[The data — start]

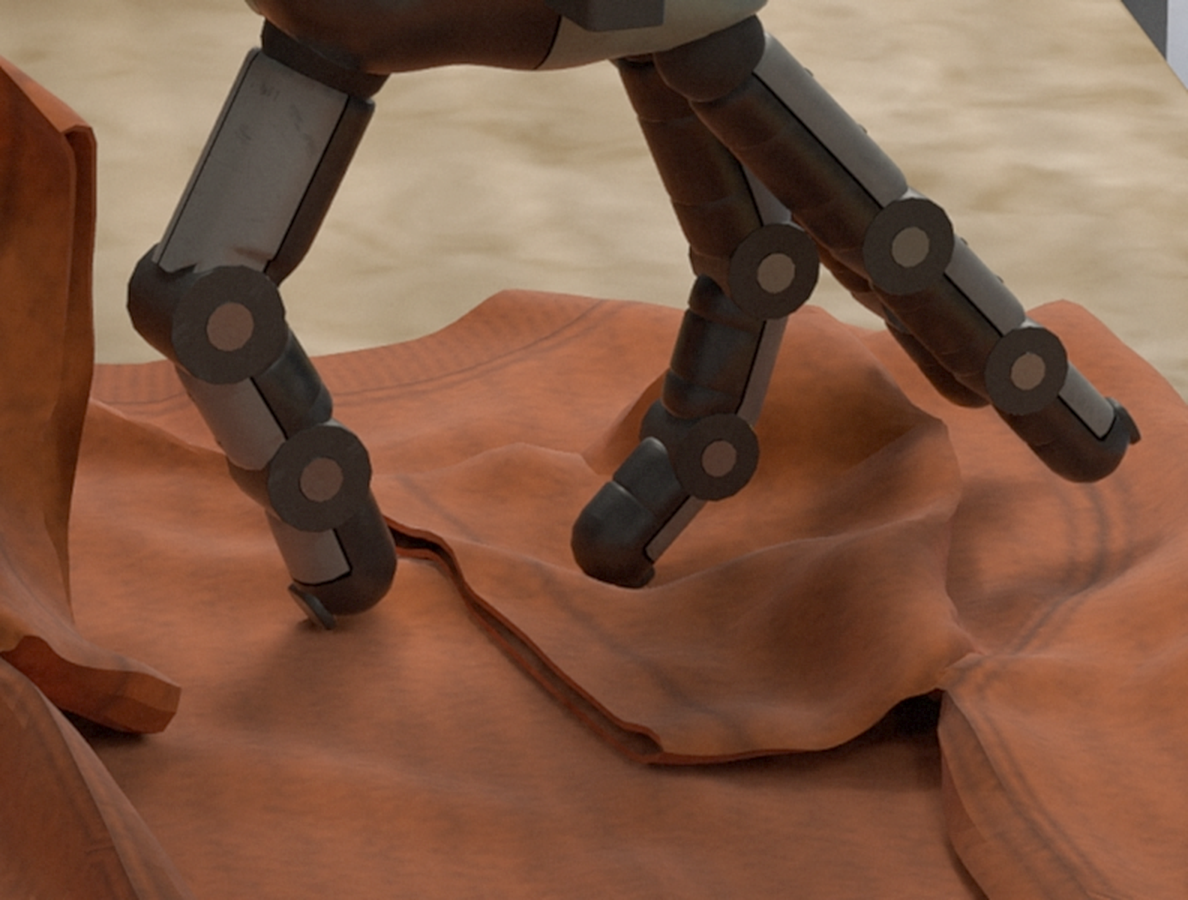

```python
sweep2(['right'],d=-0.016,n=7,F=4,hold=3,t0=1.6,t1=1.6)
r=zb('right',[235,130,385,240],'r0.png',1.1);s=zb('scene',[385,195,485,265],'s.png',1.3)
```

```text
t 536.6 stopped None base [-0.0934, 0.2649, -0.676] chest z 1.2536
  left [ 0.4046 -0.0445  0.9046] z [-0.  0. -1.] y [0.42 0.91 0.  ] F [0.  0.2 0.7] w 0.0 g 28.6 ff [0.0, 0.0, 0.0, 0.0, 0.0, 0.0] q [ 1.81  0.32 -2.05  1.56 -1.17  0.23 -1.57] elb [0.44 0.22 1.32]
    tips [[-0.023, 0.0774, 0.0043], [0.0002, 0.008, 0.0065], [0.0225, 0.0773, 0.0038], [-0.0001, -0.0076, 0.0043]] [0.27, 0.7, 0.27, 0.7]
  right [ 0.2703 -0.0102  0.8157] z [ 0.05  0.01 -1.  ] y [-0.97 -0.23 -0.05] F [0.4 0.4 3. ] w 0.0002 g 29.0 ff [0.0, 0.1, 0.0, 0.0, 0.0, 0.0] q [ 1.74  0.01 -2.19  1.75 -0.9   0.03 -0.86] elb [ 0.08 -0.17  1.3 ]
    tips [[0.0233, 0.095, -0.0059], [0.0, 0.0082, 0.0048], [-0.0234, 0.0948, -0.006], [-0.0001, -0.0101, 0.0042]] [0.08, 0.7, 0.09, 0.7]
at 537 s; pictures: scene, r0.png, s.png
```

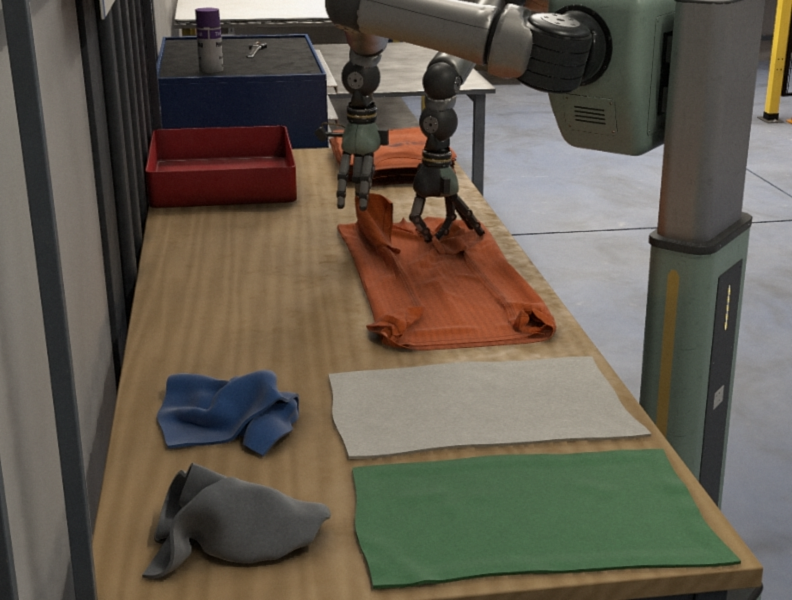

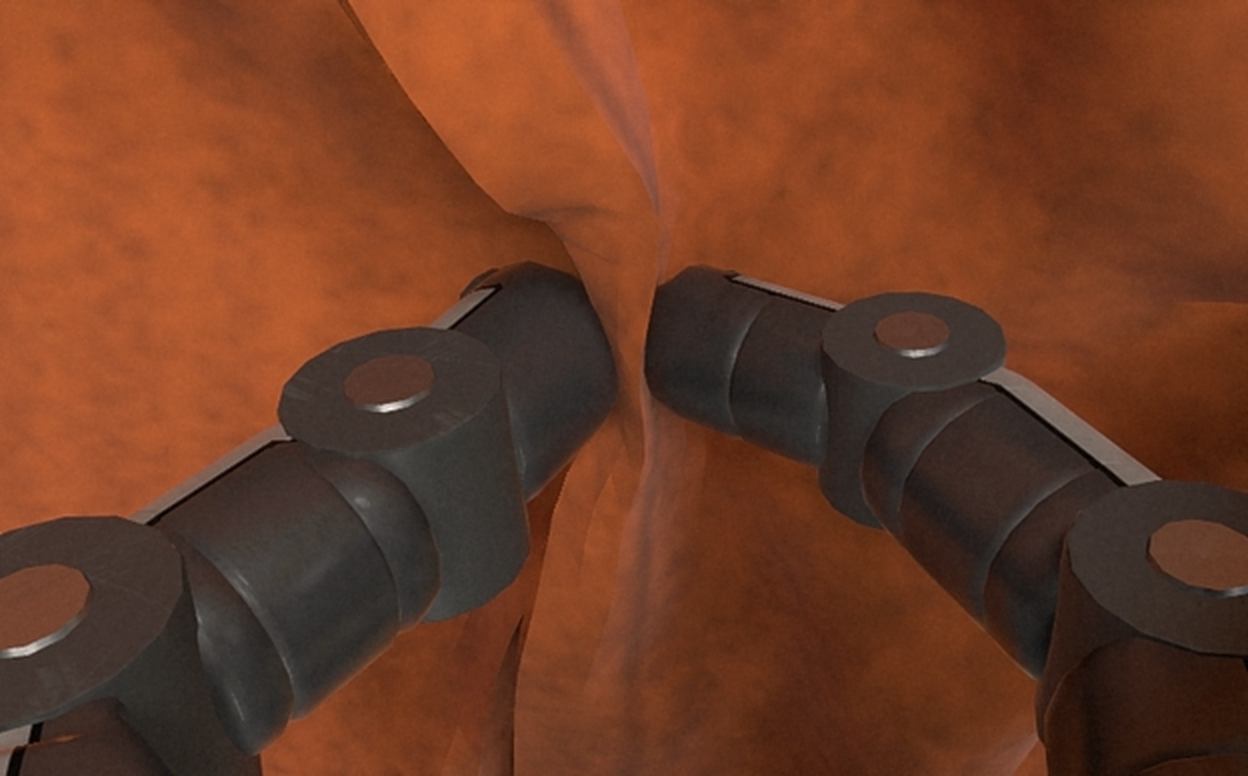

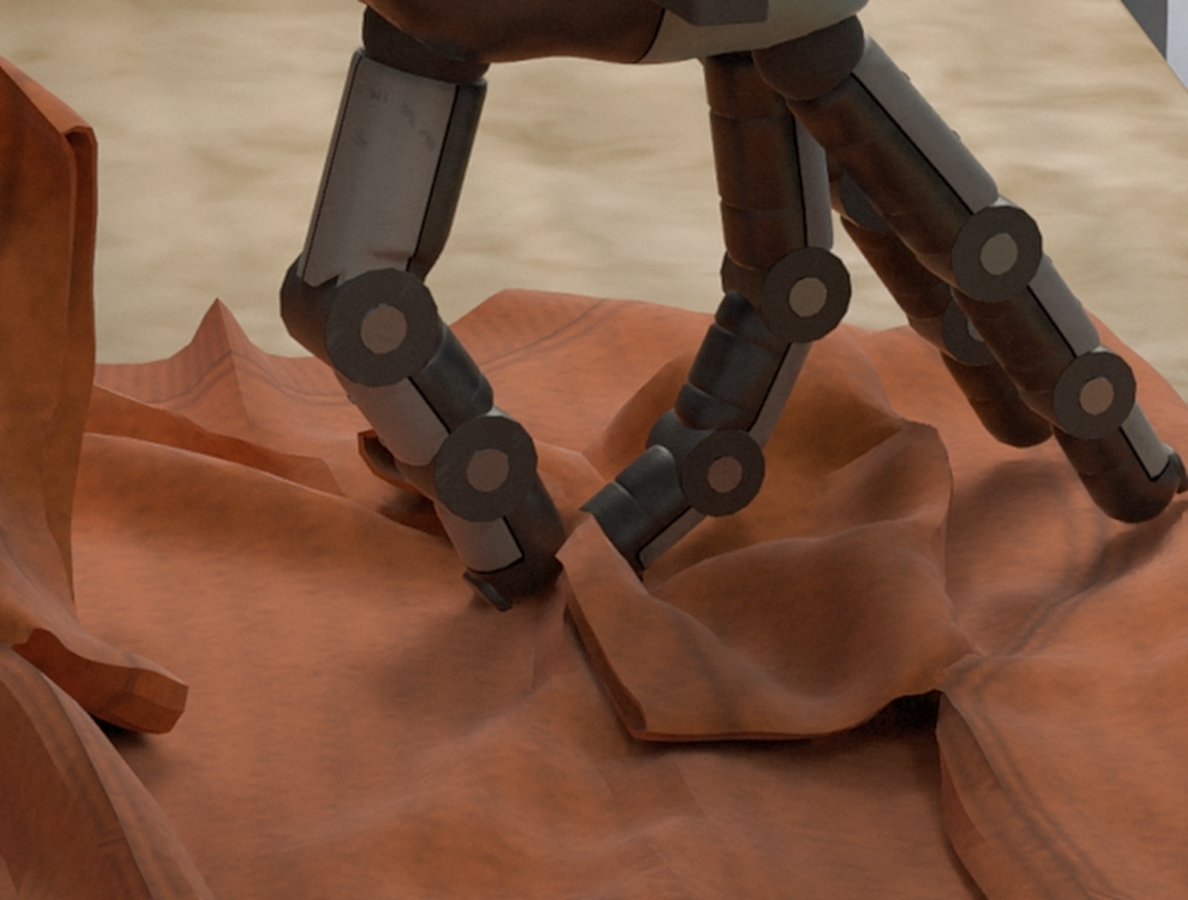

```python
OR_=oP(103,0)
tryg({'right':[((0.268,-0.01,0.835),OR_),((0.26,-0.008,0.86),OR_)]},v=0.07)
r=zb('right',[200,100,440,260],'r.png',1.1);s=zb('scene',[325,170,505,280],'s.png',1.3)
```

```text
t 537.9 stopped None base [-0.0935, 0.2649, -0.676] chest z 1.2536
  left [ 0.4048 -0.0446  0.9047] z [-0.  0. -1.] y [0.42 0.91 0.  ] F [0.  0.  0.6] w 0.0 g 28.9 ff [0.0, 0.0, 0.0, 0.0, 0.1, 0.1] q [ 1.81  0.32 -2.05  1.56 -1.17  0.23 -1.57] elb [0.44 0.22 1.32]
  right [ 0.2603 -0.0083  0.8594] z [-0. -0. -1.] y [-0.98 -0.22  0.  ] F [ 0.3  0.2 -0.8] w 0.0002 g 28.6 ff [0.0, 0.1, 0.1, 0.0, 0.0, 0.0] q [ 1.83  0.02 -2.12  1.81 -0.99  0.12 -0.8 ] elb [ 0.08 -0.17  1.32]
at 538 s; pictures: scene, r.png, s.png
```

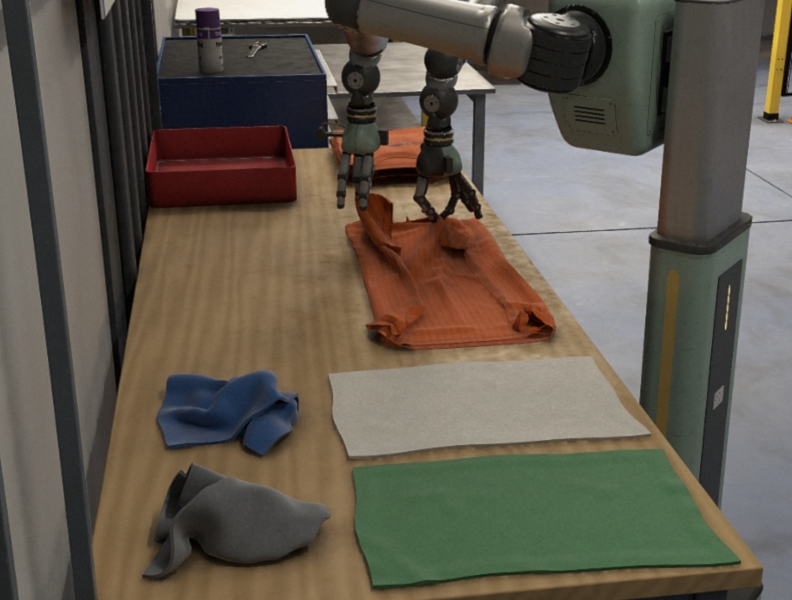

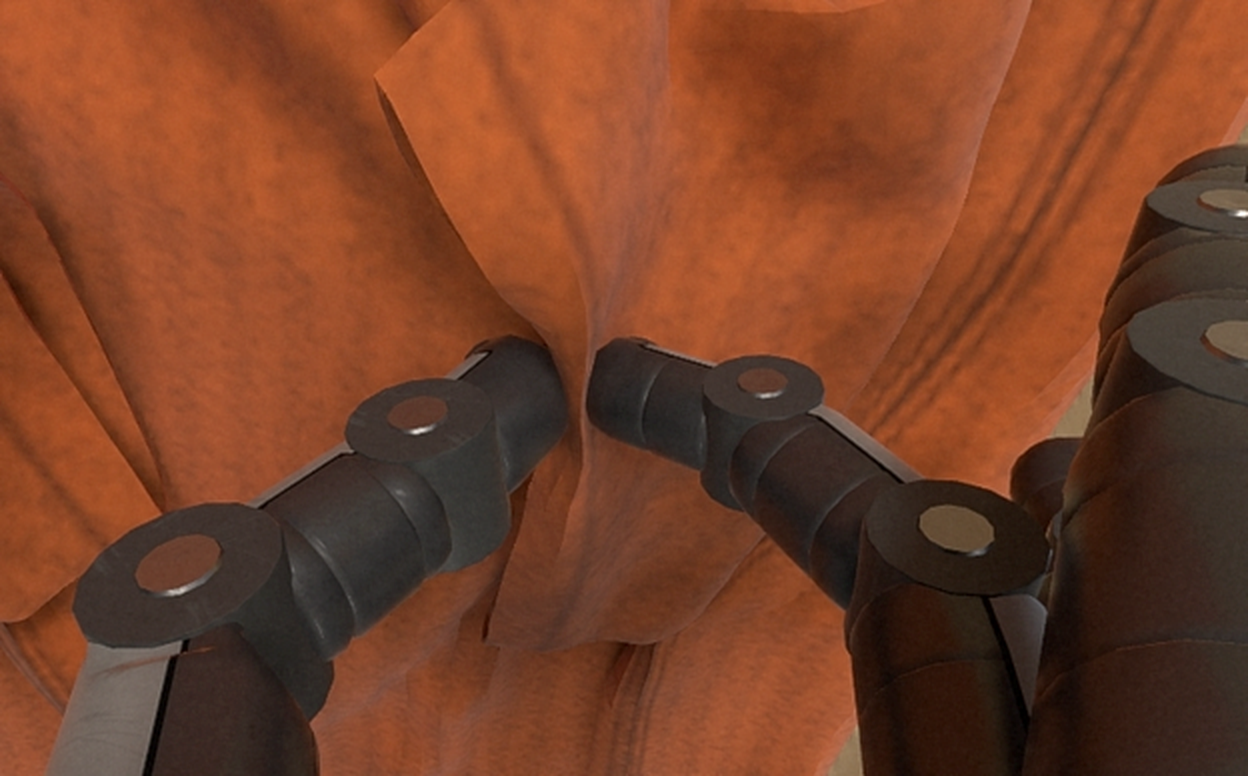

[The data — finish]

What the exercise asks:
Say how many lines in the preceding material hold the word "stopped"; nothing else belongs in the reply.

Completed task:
2